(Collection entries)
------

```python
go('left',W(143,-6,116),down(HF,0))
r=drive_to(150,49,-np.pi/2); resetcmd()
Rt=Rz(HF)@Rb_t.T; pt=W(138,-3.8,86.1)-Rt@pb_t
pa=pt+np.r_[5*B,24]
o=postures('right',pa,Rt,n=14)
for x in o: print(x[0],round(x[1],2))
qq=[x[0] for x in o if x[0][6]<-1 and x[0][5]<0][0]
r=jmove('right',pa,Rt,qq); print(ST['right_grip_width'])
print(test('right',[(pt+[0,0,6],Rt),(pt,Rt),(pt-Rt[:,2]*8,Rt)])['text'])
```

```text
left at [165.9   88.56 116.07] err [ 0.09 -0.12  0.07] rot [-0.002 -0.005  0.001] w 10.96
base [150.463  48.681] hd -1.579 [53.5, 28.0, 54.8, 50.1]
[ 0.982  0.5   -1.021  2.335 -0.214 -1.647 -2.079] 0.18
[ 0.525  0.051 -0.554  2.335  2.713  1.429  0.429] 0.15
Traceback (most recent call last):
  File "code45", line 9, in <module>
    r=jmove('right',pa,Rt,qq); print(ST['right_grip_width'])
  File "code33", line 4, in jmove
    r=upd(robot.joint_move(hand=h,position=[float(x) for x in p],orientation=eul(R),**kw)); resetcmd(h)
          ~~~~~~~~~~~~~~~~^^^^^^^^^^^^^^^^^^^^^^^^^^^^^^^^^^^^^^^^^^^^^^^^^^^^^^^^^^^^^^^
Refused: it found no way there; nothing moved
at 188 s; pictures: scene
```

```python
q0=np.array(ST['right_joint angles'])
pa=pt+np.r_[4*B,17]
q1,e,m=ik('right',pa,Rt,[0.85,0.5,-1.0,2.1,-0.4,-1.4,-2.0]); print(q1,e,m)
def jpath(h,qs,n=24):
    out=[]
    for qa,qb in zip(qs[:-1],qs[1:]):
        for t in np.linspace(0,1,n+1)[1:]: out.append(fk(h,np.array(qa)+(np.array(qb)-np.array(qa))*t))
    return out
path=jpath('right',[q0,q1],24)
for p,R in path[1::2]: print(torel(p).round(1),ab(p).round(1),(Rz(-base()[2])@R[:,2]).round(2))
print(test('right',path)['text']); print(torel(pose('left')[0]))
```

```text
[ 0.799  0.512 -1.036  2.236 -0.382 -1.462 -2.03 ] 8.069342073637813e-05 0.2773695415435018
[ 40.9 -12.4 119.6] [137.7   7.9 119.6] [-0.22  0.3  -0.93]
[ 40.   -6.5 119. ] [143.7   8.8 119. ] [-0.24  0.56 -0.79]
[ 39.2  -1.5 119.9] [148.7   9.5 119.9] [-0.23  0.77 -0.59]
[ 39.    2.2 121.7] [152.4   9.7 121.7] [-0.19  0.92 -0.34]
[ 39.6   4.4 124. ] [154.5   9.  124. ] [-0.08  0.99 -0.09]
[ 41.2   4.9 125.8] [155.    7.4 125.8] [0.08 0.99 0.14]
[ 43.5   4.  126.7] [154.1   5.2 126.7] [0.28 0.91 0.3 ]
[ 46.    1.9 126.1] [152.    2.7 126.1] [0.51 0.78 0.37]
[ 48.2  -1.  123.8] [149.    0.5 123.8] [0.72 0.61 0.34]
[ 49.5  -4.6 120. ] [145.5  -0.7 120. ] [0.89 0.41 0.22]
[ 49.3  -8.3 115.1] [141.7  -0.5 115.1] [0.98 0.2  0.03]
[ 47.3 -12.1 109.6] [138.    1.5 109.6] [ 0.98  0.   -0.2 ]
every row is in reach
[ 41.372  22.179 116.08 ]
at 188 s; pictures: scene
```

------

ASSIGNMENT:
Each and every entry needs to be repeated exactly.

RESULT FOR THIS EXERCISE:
```python
go('left',W(143,-6,116),down(HF,0))
r=drive_to(150,49,-np.pi/2); resetcmd()
Rt=Rz(HF)@Rb_t.T; pt=W(138,-3.8,86.1)-Rt@pb_t
pa=pt+np.r_[5*B,24]
o=postures('right',pa,Rt,n=14)
for x in o: print(x[0],round(x[1],2))
qq=[x[0] for x in o if x[0][6]<-1 and x[0][5]<0][0]
r=jmove('right',pa,Rt,qq); print(ST['right_grip_width'])
print(test('right',[(pt+[0,0,6],Rt),(pt,Rt),(pt-Rt[:,2]*8,Rt)])['text'])
```

```text
left at [165.9   88.56 116.07] err [ 0.09 -0.12  0.07] rot [-0.002 -0.005  0.001] w 10.96
base [150.463  48.681] hd -1.579 [53.5, 28.0, 54.8, 50.1]
[ 0.982  0.5   -1.021  2.335 -0.214 -1.647 -2.079] 0.18
[ 0.525  0.051 -0.554  2.335  2.713  1.429  0.429] 0.15
Traceback (most recent call last):
  File "code45", line 9, in <module>
    r=jmove('right',pa,Rt,qq); print(ST['right_grip_width'])
  File "code33", line 4, in jmove
    r=upd(robot.joint_move(hand=h,position=[float(x) for x in p],orientation=eul(R),**kw)); resetcmd(h)
          ~~~~~~~~~~~~~~~~^^^^^^^^^^^^^^^^^^^^^^^^^^^^^^^^^^^^^^^^^^^^^^^^^^^^^^^^^^^^^^^
Refused: it found no way there; nothing moved
at 188 s; pictures: scene
```

```python
q0=np.array(ST['right_joint angles'])
pa=pt+np.r_[4*B,17]
q1,e,m=ik('right',pa,Rt,[0.85,0.5,-1.0,2.1,-0.4,-1.4,-2.0]); print(q1,e,m)
def jpath(h,qs,n=24):
    out=[]
    for qa,qb in zip(qs[:-1],qs[1:]):
        for t in np.linspace(0,1,n+1)[1:]: out.append(fk(h,np.array(qa)+(np.array(qb)-np.array(qa))*t))
    return out
path=jpath('right',[q0,q1],24)
for p,R in path[1::2]: print(torel(p).round(1),ab(p).round(1),(Rz(-base()[2])@R[:,2]).round(2))
print(test('right',path)['text']); print(torel(pose('left')[0]))
```

```text
[ 0.799  0.512 -1.036  2.236 -0.382 -1.462 -2.03 ] 8.069342073637813e-05 0.2773695415435018
[ 40.9 -12.4 119.6] [137.7   7.9 119.6] [-0.22  0.3  -0.93]
[ 40.   -6.5 119. ] [143.7   8.8 119. ] [-0.24  0.56 -0.79]
[ 39.2  -1.5 119.9] [148.7   9.5 119.9] [-0.23  0.77 -0.59]
[ 39.    2.2 121.7] [152.4   9.7 121.7] [-0.19  0.92 -0.34]
[ 39.6   4.4 124. ] [154.5   9.  124. ] [-0.08  0.99 -0.09]
[ 41.2   4.9 125.8] [155.    7.4 125.8] [0.08 0.99 0.14]
[ 43.5   4.  126.7] [154.1   5.2 126.7] [0.28 0.91 0.3 ]
[ 46.    1.9 126.1] [152.    2.7 126.1] [0.51 0.78 0.37]
[ 48.2  -1.  123.8] [149.    0.5 123.8] [0.72 0.61 0.34]
[ 49.5  -4.6 120. ] [145.5  -0.7 120. ] [0.89 0.41 0.22]
[ 49.3  -8.3 115.1] [141.7  -0.5 115.1] [0.98 0.2  0.03]
[ 47.3 -12.1 109.6] [138.    1.5 109.6] [ 0.98  0.   -0.2 ]
every row is in reach
[ 41.372  22.179 116.08 ]
at 188 s; pictures: scene
```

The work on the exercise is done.